Говорила – вздыхала через слово:
– Мне в деревню никак... Имя мне по деревне – Вешалка... Вешаюсь будто на всех. А тут, может, пройдет кто, за собой позовет: «Пойдем, моя кровиночка, куда ведет тропиночка»...
И улыбнулась жалко.
Лицо бледное. Глаза красные. Нос запухший. Губа дрожит.
– Идите, – сказала. – За богатством за своим. У бабы Насти полон для вас чердак.
– А чего там есть?
– Старинушка. За сто, за двести лет коплено. Вон, через поле.
И мы пошагали со стыдом.
А сзади – как в спины тюкало:
– Ноги мои приплошали. Руки отпали. Головушка моя забаливает. Ах, Патрикеева, Патрикеева, без смерти тебе смерть...
Мой нетерпеливый друг шустро шел впереди, вскрикивал фальшиво:
– По богатство идем! Старинушку собирать! Иконы, прялки, лампы фитильные... Домой привезу, в комнате расставлю – уголок покоя! Сел, расслабился, чего еще надо?
– Пивом, – говорю, – тоже можно расслабиться. Бутылок с трех. А тут – человек живой. Утешения просит.
Обиделся. Запыхтел шумно. Кинул запальчиво:
– Да я с ней, может, переписываться буду! Понял?
И оглянулся ненароком.
На дом невидный. На наличники резные. На дверь призывную. И бревна сухие горкой накатаны: покурить после еды.
– Не, – сказал окончательно. – К бабе Насте идем. Она ждет, небось. В оконце выглядывает. Голову подпирает рукою. В платочке с горохами.
Тем и утешился.
Разулись, ботинки повесили на палку, пошагали гуськом по тропе. Трава под ногой мягкая, бархатная, уступчивая. Ступню нежит, пятку остужает. Идем промеж стен: хлеб густо стоит, струной тянутой, небо над головой в грудастых облаках, и ничего больше не видно. То ли мы ростом не вышли, то ли хлеб уродился хорош. И только шорох, тихий, настойчивый, дождичком понизу: колосья перезрели, зерно сыплется.
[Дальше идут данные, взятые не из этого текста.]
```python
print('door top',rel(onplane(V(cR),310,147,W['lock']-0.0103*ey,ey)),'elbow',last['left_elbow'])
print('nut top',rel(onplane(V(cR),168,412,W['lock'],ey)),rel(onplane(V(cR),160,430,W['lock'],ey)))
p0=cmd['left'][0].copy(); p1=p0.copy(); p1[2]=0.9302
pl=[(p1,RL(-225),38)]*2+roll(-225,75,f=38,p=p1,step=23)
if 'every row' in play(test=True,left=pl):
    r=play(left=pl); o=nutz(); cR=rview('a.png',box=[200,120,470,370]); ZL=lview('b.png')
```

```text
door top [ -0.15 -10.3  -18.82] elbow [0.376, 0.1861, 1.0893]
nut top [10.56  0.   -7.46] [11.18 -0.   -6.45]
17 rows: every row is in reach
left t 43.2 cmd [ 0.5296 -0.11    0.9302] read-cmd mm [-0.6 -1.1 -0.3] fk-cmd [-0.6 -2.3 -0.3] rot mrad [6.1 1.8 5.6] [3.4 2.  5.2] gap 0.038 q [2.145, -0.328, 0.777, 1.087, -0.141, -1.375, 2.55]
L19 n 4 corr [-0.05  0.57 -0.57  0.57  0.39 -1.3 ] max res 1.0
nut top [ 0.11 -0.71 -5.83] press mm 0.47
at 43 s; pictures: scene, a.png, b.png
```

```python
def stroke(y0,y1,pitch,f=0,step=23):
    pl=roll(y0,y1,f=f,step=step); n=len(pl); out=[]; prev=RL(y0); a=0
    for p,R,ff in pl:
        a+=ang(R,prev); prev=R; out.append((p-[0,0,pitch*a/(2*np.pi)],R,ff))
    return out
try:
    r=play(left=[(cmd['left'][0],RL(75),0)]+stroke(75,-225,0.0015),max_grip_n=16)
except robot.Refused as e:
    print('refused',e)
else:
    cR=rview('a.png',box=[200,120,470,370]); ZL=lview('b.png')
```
Стоял посреди хлебов мужчина обыкновенный, знакомец наш утрешний, задумчиво перебирал травы. Пальцами перетирал, нюхал, на язык брал, головой качал в сомнении. А в ногах у него шебуршня мышиная, крутятся – не разглядишь кто, и крик оттуда на все голоса, незлобивая ссора.
– Что ты ему суешь? Ну что?..
– Плакун-траву.
– Да он и так плачет, слезой исходит.
– Поплачет – легче будет.
– Кто тебе сказал?
– Люди говорят.
– Много они понимают, твои люди! От тепла легче будет. От еды. От запасов зимних. А от слезы-то чего?
– Ой, нашел, нашел. Эту! Траву-тирлич.
– На кой ему?
– Под мышками натрет, в лешего оборотится, всё враз позабудет.
– Да он крещеный! Дед, ты крещеный? Ни в кого он не оборотится.
– Нынче крещение не действительно. Отменили декретом.
– Кто те сказал?
– Этот. Коля-пенек. Я сам слыхал.
– Дурак твой Коля.
– Дурак – не дурак, а их власть.
– Траву-колюку не надо?
– Не надо.
– Траву-прикрыш?
– Да она для невест!
– Кошачью дрёму? Коровяк? Курячью слепоту'? На ночь – стопочку травничку.
– Давали ему. Стаканами! Не балдеет.
– Мне бы, – сказал утрешний знакомец, – зелье забытущее. Спячий вырь-корень. Память чтоб отошла.
А они с повинной:
– Только что был... Рос себе под присмотром.
– Может, мыши погрызли?
– Станут они тебе. Здешние мыши с хлеба опухли.
– Привет, – сказал мой нетерпеливый друг. – С кем разговоры?
Пискнули. Взвизгнули. Затаились в хлебах.
– Ночи не сплю, – ответил на вопрос мужчина. – На печи верчусь. Жизнь перебираю. Бока к утру ноют, душу намял. Пососать бы вырь-корень, да и перезабыть всё.
– И мне! – возбудился мой друг. – Пососать – и в отключку. Что было – не помню, что будет – не знаю. Где этот корень? Я заплачу.